Recovery rooms and GAA’s newest trend keeping players injury-free after fast start

Niall McIntyre

What could possibly go wrong?

With the sun shining, the grass fresh and low and suddenly, with teams back training like it was 2019 again, you’d be forgiven for thinking it was all a dream. Having spent all this time under house arrest, looking out the window only to breathe a what if, it’s hard to believe that county teams and juveniles are actually back at it. That for club players, that first glorious training session is only a couple of weeks away.

If you’ve forgotten the buzz of it, you’re not alone and when the body stiffens up and chugs, mid-way through that first session like an old tractor on a cold morning, you won’t be alone either. It won’t be too long now, before we’re all talking about tight hamstrings, sore calves and hard ground.

Revive Nenagh is one of the many recovery rooms across the country and its owner Niall O’Farrell has his North Tipperary base primed for a steady increase in the next few weeks, of tight athletes with niggly bodies.

“Most of it is injury prevention,” says O’Farrell, a third year S and C student at LIT who opened Revive Nenagh last December.

“If you’re training intensely twice a week, you’re six times more likely to get injured according to the recent studies. Just take the county teams now, the players would have been training on their own but when they get back in with the team, playing games and so-on, it’s a different intensity entirely.

“That rapid increase in an intense training load has led to a lot of muscle injuries even at this early stage, their bodies just don’t really know what’s hitting it basically and club players will experience something similar down the line.

So when you’re worse for wear after a tough session, what will you get in a place like Revive? First it’s into the cryo-bath and the hot-tub, which will kickstart the healing process. Then it’s over to the Normatec recovery boots, the most in-form trend in world sport right now.
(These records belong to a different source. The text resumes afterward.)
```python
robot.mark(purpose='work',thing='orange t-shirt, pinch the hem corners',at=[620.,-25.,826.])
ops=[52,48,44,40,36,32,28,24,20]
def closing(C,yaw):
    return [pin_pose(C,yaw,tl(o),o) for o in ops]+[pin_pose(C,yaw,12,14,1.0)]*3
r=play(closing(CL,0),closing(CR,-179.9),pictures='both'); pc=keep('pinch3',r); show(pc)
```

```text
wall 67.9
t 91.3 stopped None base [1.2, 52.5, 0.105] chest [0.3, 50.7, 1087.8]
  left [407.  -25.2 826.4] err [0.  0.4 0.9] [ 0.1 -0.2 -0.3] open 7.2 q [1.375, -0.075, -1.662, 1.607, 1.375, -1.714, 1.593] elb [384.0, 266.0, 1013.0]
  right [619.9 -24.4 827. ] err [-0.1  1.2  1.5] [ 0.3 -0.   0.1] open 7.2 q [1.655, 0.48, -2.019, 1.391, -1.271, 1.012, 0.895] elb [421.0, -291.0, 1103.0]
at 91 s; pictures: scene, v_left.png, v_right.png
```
“Most people do the full recovery session,” says the Toomevara club-man.

“That starts off with the a half an hour of contrast hydrotherapy. So you start in the ice bath before swapping over into the hot-tub. That jump-starts the healing process. The ice bath reduces swelling and inflammation while the hot-tub reduces fatigue, muscle soreness and lactic acid levels.”

“The recovery boots are basically compression pumps. There is five compartments which have air pumping in and that tightens up each compartment. You can target a specific part of the leg, a part that’s giving you bother, for example. They help with your circulation again, basically like a massage, ease muscle soreness and can help with flexibility and general tiredness.”
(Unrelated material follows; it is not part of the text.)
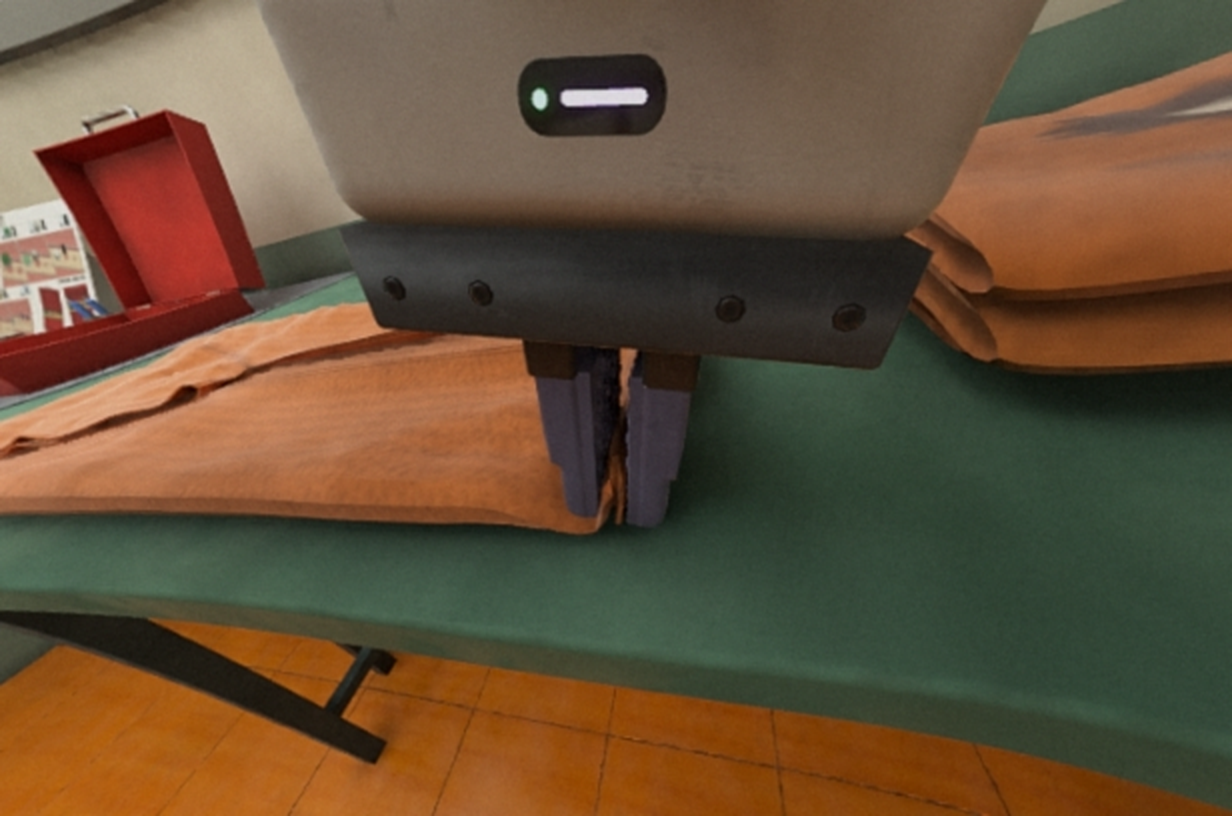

“The sooner you can get in after training, the better. It helps to put you on the front foot again. Once the club championships get back in the summer, hopefully we’ll be doing a lot of team deals where the whole team can come in and get sorted.

“I’ve probably had eight or nine of the Tipperary senior hurlers in since they started back. There’s a few Offaly hurlers and Laois players coming in too.”

Sport is back. Summer is near. Nature is healing.